If you are tired of the debate between cats and dogs, here’s a new one for you: Beer yeast versus wine yeast. The latter goes deeper than a simple preference of beverage. In fact, it’s essentially just a one-off from the dog versus cat debate, according to researchers from the Belgian college Vlaams Instituut voor Biotechnologie who state that beer yeast is more domestic and wine yeast is more wild.
“In that sense, beer yeasts are like dogs, completely ‘tamed’ and adapted to their relation with humans, whereas wine yeasts resemble the wilder character of cats,” Brigida Gallone and Jan Steensels, two researchers who recently published a study on industrial yeasts in the journal Cell, said in a press release.
Gallone, Steensels, and a team of researchers from Belgium and the United States found that beer yeasts are more domestic than wine yeasts. Sometime in the 16th century, the researchers state in their study, alcohol-producing yeasts were domesticated. After that, the yeasts forged their own path.

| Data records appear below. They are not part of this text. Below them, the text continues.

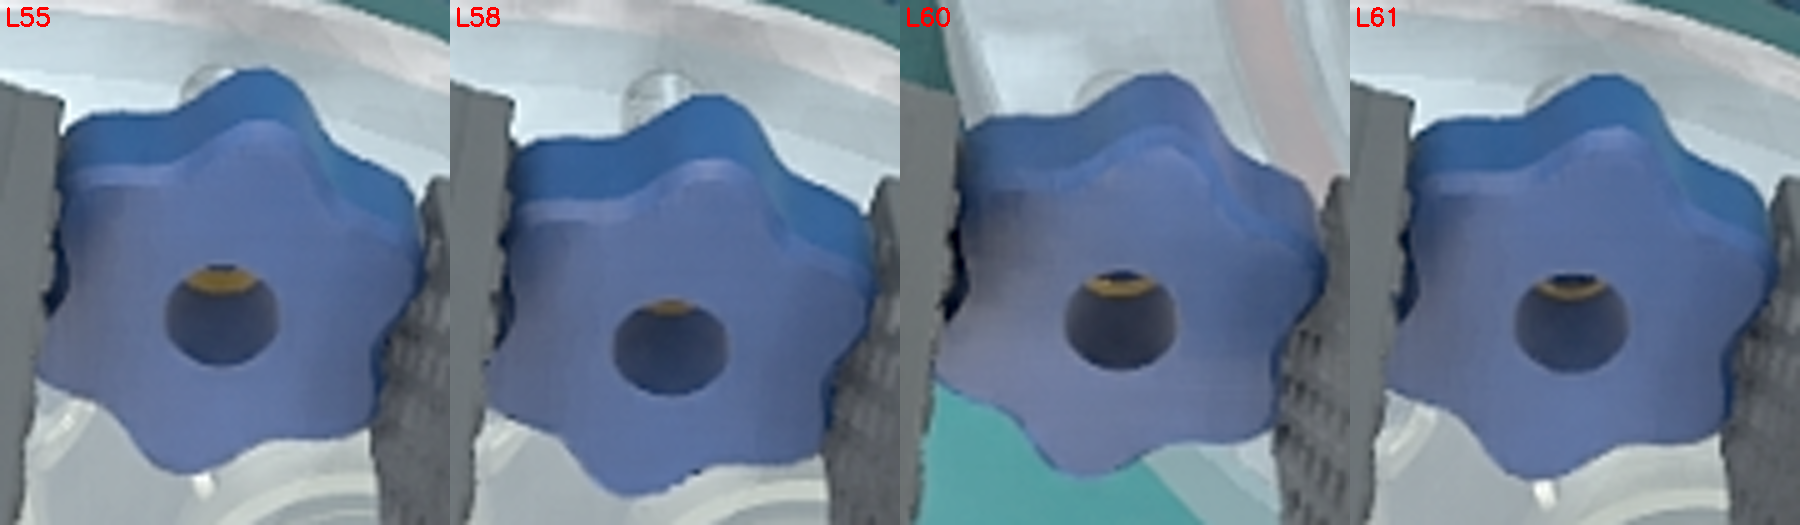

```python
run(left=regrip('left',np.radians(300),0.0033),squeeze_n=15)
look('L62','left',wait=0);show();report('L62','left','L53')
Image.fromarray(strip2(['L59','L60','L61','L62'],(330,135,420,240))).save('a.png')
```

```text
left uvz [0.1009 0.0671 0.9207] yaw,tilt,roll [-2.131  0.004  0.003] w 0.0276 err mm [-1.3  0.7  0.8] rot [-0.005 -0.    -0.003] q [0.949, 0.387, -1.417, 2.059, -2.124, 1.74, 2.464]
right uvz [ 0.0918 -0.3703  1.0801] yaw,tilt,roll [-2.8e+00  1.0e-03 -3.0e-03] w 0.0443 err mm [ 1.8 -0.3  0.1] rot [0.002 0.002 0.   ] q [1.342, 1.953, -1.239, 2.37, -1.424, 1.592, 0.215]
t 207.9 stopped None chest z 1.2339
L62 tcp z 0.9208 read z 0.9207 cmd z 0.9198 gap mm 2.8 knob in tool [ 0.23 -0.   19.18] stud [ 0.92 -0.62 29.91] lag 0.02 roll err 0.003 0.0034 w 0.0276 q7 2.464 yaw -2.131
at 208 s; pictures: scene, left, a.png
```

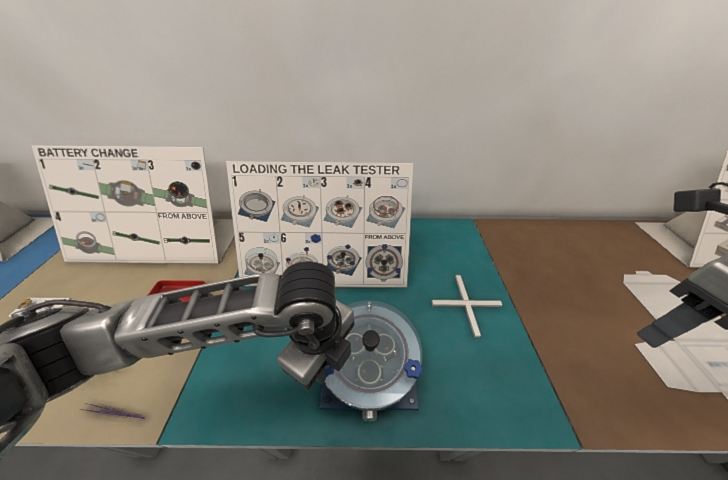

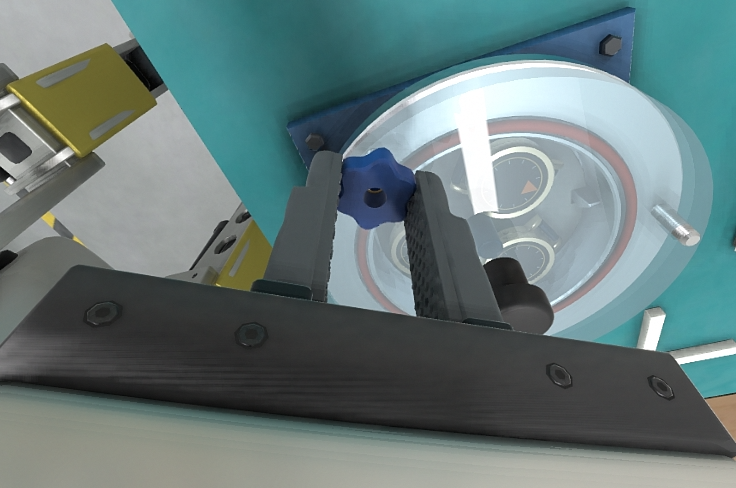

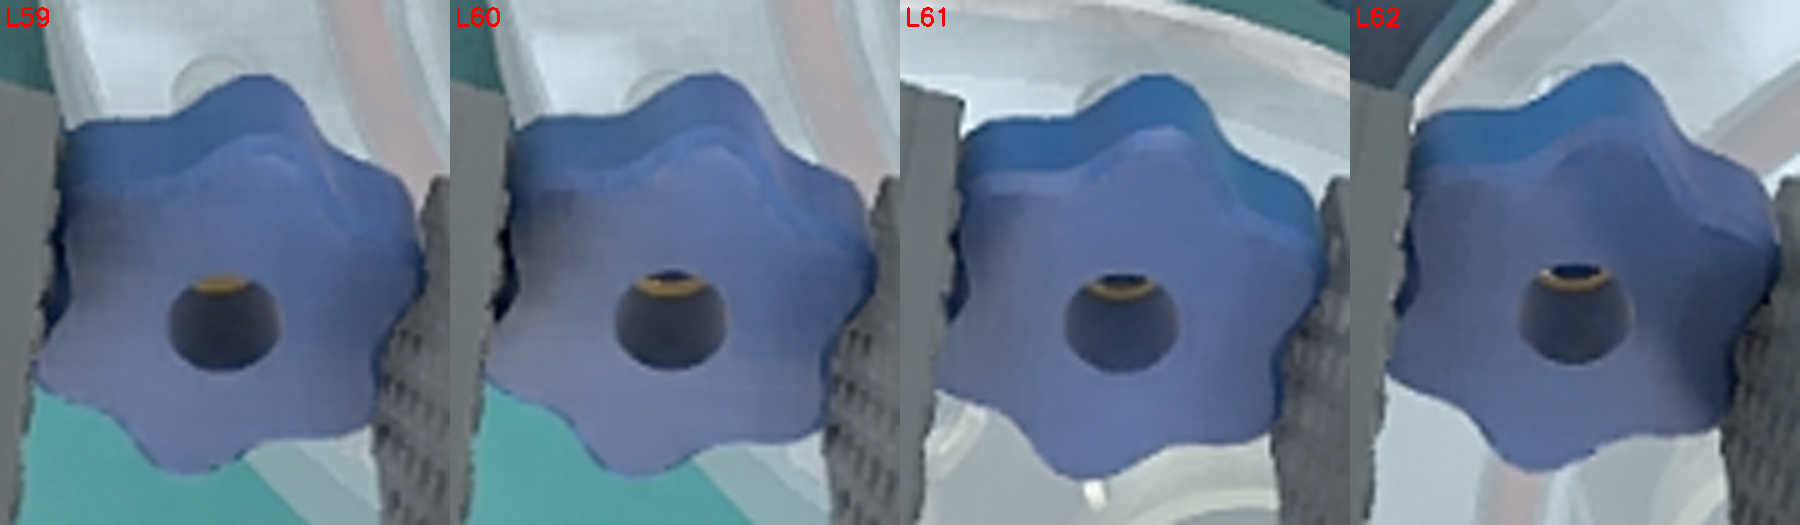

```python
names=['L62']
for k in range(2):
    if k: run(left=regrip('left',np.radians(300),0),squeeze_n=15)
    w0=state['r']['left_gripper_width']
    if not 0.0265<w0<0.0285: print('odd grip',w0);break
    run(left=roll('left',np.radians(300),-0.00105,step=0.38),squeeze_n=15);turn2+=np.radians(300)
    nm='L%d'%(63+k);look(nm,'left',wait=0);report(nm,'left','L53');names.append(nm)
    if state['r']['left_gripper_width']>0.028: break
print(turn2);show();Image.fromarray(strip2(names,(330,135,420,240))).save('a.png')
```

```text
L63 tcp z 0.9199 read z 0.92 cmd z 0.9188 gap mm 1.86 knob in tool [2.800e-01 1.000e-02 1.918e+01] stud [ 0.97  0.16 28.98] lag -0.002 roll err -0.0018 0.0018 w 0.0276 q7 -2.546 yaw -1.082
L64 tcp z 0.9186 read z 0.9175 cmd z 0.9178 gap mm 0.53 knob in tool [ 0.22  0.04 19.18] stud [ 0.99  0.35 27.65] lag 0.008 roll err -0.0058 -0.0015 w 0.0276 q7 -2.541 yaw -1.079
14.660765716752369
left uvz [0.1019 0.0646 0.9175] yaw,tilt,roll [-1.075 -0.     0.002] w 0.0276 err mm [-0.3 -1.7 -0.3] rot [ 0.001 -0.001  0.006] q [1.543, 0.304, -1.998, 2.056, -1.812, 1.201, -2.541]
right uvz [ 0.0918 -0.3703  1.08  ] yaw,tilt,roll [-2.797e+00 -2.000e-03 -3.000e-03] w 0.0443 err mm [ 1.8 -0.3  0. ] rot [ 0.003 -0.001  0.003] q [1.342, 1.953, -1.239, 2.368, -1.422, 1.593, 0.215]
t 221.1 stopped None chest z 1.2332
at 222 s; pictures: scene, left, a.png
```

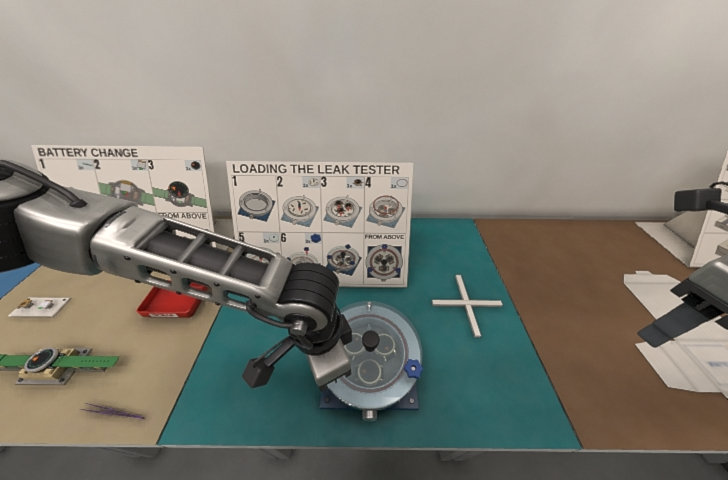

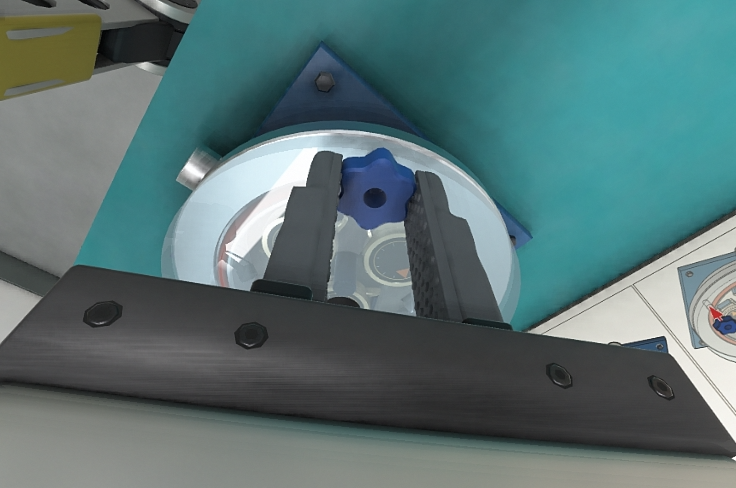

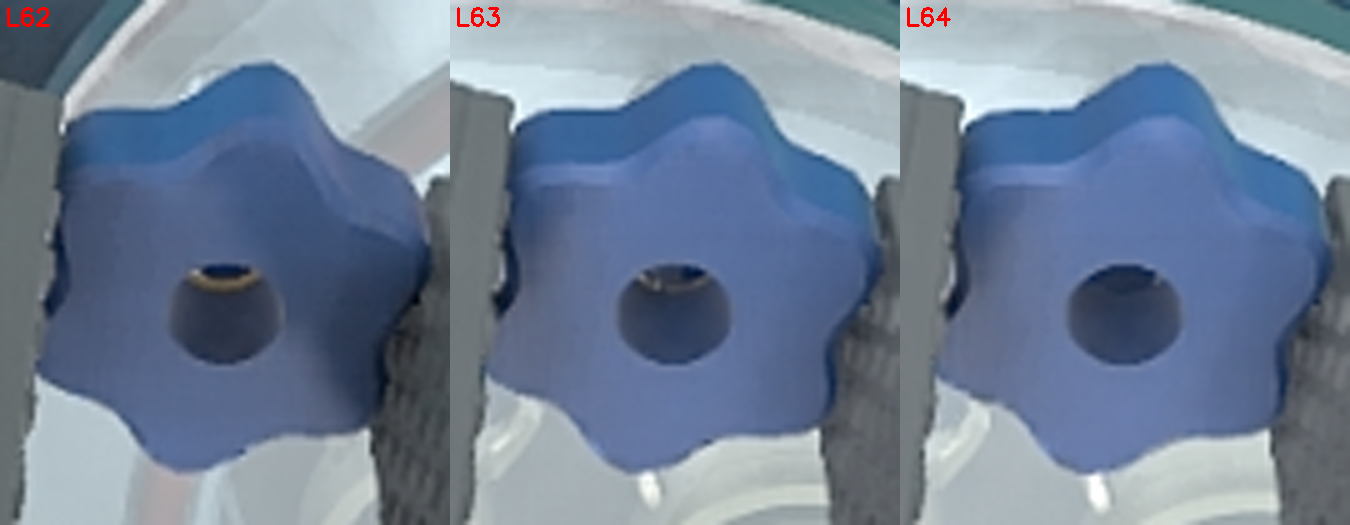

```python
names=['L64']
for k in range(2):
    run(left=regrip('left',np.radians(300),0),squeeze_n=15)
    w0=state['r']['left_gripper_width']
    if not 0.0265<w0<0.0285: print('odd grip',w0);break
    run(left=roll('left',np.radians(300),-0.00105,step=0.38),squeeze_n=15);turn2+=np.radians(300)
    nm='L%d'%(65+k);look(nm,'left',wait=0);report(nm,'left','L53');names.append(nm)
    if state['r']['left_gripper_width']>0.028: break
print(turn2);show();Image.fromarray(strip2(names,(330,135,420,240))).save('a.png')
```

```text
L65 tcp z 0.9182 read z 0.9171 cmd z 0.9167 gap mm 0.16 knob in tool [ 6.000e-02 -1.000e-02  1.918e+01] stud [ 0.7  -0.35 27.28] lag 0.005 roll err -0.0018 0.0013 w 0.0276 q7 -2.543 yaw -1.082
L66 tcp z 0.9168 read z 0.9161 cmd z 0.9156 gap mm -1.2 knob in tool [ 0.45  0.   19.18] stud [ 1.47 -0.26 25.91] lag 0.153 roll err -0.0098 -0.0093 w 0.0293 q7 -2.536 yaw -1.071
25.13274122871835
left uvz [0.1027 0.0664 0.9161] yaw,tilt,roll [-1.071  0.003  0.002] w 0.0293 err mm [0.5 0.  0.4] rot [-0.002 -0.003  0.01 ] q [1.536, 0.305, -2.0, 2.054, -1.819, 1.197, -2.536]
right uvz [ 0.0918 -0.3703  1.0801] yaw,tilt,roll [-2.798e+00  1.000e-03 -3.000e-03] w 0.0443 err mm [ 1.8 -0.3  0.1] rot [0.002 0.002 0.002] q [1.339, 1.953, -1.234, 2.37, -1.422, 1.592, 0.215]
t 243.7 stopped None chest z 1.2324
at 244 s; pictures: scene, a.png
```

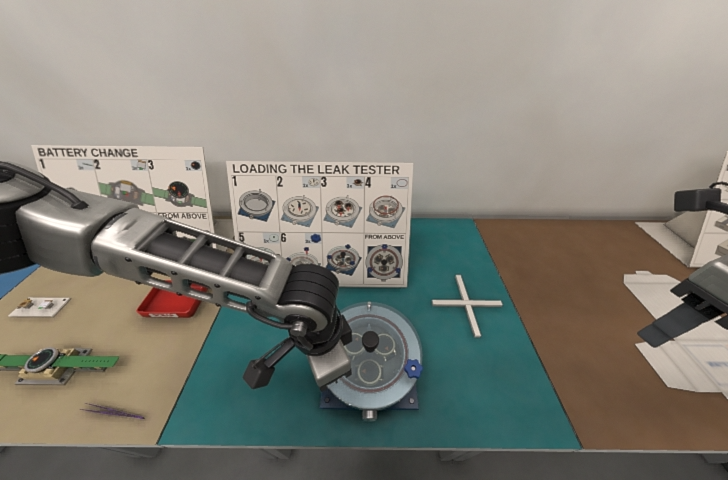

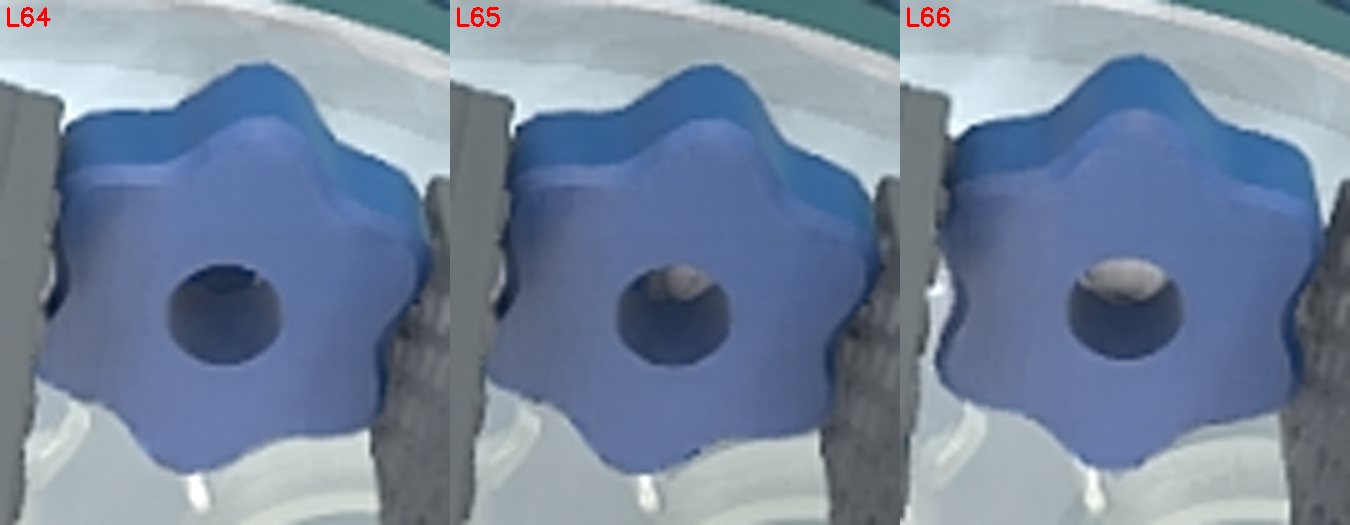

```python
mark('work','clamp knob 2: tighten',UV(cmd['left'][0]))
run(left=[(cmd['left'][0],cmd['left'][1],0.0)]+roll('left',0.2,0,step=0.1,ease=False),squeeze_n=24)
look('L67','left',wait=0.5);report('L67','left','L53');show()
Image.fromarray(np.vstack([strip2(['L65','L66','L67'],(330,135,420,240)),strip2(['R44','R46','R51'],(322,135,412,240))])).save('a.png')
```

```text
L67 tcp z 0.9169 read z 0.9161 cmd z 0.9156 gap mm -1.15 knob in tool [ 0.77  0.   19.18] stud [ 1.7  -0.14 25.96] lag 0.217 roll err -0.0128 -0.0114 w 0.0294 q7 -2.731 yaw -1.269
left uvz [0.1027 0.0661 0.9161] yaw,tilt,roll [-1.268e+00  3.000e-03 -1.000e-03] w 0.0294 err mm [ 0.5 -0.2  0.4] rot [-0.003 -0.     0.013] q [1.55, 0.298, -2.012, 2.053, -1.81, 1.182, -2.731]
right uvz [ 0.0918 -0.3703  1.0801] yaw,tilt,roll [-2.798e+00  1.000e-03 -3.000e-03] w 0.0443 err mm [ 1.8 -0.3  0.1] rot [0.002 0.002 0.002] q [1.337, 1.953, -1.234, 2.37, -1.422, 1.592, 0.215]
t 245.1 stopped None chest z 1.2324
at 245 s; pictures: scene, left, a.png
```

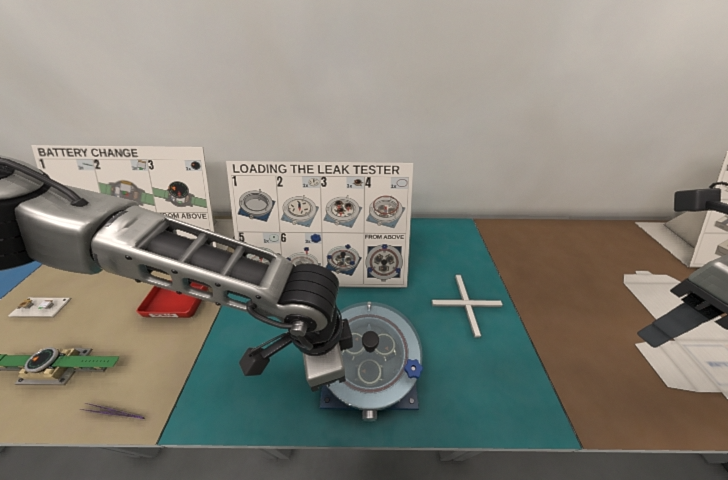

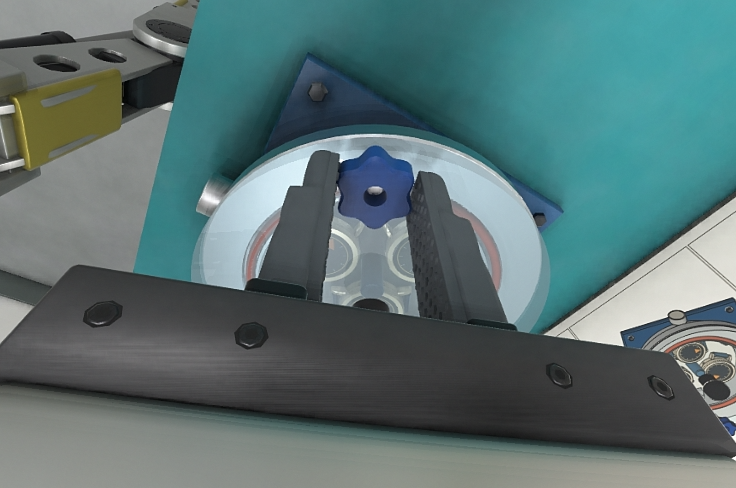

“Interestingly, although wine yeasts share their origins with beer yeasts, they show fewer signs of domestication,” Gallone and Steensels state in the press release. “This is probably because wine yeasts are only used to ferment grape juice once a year, and survive in and around the winery for the rest of the year, where they may interbreed with feral yeasts.”
The researchers analyzed more than 150 industrial beer, wine and bread yeasts in their study. They found a lineage that traces back to original yeast domestication for many of the yeasts used today. Those yeast strains persisted because of what is known as “backslopping,” which is when a part of the brew is put into the new batch for consistent fermented tastes.
The industrial strains of yeast created from backslopping, the researchers state, were more curated in beer making (although some beer makers prefer wild fermentation just like some dog owners prefer wolves). Wine yeasts and cats, on the other hand, tend to be more frisky and independent.
So what are you? A beer yeast person, or a wine yeast person?